Sebelum adanya pelaksanaan program pembangunan Sumur Wakaf tersebut program yang intensif dilakukan di musim kemarau ialah distribusi bantuan air bersih. Air dibawa dengan menggunakan Humanity Water Tank, mobil tangki yang dimiliki ACT Solo untuk memberikan pelayanan bantuan air bersih di pelosok Solo Raya yang mengalami bencana kekeringan di musim kemarau pada Agustus 2019 lalu.
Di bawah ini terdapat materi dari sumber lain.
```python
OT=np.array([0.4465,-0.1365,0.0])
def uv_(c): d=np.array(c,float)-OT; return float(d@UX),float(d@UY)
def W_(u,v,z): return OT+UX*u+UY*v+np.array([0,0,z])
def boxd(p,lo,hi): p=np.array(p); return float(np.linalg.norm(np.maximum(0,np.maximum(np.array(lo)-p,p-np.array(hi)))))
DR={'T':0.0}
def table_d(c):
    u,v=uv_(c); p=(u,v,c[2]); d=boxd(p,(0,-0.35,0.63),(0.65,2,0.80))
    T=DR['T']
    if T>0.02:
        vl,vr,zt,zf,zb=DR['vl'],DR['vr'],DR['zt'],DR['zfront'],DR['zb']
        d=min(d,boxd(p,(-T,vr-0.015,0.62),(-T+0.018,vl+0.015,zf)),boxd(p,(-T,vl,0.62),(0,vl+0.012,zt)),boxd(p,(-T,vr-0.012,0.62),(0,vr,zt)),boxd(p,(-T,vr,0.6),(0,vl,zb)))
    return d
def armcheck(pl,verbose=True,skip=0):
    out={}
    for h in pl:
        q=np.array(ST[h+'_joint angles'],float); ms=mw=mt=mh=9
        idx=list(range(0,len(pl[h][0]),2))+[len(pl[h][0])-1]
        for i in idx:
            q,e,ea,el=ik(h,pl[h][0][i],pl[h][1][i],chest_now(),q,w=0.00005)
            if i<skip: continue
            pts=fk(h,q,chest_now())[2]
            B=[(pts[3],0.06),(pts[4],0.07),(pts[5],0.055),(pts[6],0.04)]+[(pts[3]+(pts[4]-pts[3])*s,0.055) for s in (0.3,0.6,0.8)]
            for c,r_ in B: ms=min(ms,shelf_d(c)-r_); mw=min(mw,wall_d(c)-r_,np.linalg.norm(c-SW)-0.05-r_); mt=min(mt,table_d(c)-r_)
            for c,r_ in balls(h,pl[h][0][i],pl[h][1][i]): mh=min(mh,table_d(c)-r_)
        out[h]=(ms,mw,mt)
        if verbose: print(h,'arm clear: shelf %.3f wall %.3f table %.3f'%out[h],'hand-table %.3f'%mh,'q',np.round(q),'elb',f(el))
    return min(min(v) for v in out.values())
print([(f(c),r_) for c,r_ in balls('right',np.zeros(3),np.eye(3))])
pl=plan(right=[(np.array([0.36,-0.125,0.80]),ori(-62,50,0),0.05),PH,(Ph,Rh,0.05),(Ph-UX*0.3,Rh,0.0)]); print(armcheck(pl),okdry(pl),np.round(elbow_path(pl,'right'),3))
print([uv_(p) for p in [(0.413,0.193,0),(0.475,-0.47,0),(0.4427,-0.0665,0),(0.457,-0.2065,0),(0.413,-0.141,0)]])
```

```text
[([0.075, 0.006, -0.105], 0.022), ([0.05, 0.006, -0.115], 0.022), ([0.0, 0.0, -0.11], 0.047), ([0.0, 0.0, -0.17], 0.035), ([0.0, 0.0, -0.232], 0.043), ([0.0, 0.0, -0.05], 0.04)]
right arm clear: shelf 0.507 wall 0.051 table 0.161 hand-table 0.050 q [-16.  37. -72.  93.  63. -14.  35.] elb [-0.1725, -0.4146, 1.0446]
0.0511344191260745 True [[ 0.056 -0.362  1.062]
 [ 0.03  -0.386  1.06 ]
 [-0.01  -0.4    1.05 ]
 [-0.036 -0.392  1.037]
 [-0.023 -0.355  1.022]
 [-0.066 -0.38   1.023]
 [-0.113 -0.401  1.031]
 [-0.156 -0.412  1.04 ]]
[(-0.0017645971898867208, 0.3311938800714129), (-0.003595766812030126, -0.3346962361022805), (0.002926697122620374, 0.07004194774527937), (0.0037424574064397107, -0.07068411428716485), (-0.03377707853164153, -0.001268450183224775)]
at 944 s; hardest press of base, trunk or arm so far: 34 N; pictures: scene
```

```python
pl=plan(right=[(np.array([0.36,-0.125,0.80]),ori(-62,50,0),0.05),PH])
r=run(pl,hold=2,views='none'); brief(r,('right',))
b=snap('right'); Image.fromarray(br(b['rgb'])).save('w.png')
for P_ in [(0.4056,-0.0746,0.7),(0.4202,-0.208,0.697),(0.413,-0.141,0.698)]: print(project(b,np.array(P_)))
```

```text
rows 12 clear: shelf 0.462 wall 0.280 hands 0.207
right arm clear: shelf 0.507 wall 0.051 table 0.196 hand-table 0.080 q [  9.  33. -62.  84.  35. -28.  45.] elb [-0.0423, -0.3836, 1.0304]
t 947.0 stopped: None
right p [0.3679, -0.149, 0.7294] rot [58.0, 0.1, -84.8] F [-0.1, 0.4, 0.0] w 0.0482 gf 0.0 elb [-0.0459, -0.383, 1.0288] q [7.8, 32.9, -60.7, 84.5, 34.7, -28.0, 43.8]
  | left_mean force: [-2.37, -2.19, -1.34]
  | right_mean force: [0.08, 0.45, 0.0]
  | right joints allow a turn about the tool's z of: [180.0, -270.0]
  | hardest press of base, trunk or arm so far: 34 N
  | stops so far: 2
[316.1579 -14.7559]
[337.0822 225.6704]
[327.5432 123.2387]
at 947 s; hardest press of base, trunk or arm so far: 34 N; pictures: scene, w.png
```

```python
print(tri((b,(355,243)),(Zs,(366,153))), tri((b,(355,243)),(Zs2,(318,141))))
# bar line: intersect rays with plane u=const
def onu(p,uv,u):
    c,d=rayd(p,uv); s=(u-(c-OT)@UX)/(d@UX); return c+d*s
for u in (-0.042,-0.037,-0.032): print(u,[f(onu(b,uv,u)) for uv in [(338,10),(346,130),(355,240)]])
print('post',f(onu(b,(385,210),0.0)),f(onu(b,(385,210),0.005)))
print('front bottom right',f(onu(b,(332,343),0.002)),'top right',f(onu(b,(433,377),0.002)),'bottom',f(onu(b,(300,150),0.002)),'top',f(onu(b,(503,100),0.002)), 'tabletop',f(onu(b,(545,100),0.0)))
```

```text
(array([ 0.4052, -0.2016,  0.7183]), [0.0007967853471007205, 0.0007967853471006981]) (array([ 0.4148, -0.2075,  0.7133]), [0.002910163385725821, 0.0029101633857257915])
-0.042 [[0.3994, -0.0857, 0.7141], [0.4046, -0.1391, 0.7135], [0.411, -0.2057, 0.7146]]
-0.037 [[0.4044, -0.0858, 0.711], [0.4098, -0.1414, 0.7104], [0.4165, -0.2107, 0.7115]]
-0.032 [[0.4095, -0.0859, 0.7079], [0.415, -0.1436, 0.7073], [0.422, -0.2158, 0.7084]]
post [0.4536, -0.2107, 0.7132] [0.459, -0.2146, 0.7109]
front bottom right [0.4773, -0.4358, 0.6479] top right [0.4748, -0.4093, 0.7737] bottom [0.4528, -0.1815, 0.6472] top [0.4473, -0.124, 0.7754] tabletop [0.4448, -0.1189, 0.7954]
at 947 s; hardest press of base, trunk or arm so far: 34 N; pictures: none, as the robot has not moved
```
“Sumur wakaf ini merupakan titik ke
dua yang ACT Solo resmikan setelah sumur wakaf yang ada di Wonosegoro, harapan kami di kemudian hari ialah sumur ini bisa berfungsi secara optimal dan terus mengalirkan air kebahagiaan serta masyarakat sudah tidak perlu cemas dan khawatir ketika musim kemarau” ujar Ardian.


Perwakilan desa, pejabat setempat, dan wakif, berfoto bersama. (ACTNews/Khoirul Huda)

Sedangkan Septi Endrasmoro selaku Kepala Cabang Global Wakaf-ACT Solo menerangkan bahwa Dusun Manisrejo, Desa Temuireng tersebut merupakan daerah yang mengalami kekeringan yang cukup parah di Kabupaten Klaten.

“Kondisi karakteristik tanah yang banyak batuannya menjadi kendala pengeboran, dan membuat mata bor saat itu sampai patah sehingga harus dilakukan modifikasi. Allhamdullillah setelah melakukan modifikasi, pengeboran berhasil dilakukan sampai kedalaman 130 meter dan sudah bisa mengeluarkan air bersih,”  ujar Septi.

Sementara itu Luky Priyanto sebgai Kepala KPP Pratama Klaten menuturkan bahwa atas nama instansi mempunyai harapan besar, agar bisa bermanfaat secara sosial untuk masyarakat Klaten. Ia memilih Global Wakaf – ACT karena telah terbukti nyata dalam kiprahnya sebagai lembaga sosial.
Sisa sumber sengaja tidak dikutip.